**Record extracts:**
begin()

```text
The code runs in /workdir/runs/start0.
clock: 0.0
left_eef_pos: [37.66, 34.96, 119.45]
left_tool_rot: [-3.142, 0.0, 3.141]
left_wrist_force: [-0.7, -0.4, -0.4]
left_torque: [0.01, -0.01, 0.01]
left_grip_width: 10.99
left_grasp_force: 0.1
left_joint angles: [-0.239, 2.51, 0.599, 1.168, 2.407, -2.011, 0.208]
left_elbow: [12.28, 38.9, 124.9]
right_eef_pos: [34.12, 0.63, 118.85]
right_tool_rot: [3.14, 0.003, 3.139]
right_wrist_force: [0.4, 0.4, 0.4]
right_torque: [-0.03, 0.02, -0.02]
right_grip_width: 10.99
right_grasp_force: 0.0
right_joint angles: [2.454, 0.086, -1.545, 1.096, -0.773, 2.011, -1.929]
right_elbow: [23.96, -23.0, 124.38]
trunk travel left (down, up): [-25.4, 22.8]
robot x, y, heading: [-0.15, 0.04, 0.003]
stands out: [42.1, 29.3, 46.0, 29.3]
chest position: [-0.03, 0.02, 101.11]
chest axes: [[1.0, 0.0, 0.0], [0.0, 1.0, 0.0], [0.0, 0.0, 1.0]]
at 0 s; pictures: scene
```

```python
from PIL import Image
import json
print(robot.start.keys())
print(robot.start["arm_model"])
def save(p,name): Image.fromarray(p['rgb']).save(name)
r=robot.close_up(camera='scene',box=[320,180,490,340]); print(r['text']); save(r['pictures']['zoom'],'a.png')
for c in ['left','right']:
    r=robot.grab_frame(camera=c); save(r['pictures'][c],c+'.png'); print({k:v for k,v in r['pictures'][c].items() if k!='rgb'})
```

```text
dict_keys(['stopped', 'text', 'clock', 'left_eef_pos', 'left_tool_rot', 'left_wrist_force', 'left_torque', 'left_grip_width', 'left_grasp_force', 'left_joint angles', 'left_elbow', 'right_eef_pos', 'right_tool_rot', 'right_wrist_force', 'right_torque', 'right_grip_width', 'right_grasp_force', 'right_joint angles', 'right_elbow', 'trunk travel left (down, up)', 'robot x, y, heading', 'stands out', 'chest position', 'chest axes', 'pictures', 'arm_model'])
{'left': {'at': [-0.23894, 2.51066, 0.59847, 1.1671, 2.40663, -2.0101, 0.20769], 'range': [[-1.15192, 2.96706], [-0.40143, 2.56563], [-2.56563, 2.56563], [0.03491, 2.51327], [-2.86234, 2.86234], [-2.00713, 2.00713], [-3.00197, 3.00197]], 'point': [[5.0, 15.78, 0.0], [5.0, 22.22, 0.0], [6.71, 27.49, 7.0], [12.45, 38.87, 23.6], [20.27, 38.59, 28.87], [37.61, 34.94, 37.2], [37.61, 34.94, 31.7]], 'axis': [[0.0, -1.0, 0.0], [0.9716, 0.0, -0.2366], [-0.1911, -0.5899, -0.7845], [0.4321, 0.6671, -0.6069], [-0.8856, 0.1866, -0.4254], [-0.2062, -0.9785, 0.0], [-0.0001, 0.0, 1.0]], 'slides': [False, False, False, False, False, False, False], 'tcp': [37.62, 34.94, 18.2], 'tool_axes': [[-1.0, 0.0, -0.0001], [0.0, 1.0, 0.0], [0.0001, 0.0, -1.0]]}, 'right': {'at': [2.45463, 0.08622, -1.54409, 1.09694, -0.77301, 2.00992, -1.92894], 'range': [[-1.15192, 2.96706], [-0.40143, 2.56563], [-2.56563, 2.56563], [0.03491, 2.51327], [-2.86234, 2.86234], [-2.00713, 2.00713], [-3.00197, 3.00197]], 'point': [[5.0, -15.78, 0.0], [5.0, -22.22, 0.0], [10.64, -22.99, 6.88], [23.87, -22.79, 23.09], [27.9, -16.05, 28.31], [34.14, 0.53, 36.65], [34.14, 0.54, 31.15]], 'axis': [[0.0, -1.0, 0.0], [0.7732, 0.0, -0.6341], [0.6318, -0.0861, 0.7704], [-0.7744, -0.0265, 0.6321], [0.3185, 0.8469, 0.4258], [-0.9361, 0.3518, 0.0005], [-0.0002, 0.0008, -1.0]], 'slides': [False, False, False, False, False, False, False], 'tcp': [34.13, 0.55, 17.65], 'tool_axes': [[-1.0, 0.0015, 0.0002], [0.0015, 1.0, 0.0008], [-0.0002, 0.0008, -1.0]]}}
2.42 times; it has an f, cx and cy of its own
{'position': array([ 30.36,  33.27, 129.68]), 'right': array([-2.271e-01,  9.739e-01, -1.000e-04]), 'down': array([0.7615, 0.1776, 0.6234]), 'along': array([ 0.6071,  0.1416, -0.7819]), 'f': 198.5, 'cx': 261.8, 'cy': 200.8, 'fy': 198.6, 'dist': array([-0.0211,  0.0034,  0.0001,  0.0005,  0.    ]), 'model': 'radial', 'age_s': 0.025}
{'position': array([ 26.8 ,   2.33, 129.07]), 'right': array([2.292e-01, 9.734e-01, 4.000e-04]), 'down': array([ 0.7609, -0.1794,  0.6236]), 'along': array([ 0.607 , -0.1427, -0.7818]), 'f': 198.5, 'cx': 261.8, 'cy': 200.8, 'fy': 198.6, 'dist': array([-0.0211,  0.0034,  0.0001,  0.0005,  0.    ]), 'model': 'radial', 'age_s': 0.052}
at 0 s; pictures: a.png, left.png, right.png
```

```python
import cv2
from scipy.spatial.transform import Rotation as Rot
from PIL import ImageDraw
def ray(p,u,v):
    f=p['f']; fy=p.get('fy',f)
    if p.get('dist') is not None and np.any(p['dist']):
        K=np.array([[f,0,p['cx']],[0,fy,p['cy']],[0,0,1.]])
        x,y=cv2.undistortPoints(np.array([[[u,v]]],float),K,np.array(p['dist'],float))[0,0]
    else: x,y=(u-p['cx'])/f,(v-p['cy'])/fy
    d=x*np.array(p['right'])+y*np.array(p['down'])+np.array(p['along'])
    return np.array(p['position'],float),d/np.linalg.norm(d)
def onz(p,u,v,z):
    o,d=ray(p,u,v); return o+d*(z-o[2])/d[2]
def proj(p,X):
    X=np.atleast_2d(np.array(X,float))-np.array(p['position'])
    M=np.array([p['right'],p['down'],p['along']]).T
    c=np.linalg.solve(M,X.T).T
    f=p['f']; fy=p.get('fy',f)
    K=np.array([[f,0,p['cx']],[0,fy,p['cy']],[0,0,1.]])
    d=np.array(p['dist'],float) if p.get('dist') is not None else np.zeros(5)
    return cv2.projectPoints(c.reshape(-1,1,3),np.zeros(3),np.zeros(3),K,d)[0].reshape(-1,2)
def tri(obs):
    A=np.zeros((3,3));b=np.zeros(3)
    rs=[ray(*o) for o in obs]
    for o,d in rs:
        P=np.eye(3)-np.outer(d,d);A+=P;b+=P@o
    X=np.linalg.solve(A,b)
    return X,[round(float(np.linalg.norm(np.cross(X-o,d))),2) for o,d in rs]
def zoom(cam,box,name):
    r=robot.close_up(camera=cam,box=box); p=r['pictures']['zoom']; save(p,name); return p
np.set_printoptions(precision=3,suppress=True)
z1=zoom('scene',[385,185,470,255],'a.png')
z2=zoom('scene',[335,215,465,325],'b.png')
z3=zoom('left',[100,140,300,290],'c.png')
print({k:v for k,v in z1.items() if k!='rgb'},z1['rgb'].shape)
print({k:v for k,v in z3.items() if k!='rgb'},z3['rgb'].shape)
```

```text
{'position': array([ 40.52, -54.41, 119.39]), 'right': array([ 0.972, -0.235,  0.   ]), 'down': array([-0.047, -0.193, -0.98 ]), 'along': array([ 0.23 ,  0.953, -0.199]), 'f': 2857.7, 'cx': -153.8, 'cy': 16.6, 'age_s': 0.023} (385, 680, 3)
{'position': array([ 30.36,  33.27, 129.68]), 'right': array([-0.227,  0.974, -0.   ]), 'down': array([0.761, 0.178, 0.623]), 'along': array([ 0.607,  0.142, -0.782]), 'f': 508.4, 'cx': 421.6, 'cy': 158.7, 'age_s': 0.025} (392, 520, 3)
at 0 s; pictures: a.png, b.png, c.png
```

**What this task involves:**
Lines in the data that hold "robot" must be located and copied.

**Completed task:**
robot x, y, heading: [-0.15, 0.04, 0.003]
print(robot.start.keys())
print(robot.start["arm_model"])
r=robot.close_up(camera='scene',box=[320,180,490,340]); print(r['text']); save(r['pictures']['zoom'],'a.png')
    r=robot.grab_frame(camera=c); save(r['pictures'][c],c+'.png'); print({k:v for k,v in r['pictures'][c].items() if k!='rgb'})
dict_keys(['stopped', 'text', 'clock', 'left_eef_pos', 'left_tool_rot', 'left_wrist_force', 'left_torque', 'left_grip_width', 'left_grasp_force', 'left_joint angles', 'left_elbow', 'right_eef_pos', 'right_tool_rot', 'right_wrist_force', 'right_torque', 'right_grip_width', 'right_grasp_force', 'right_joint angles', 'right_elbow', 'trunk travel left (down, up)', 'robot x, y, heading', 'stands out', 'chest position', 'chest axes', 'pictures', 'arm_model'])
    r=robot.close_up(camera=cam,box=box); p=r['pictures']['zoom']; save(p,name); return p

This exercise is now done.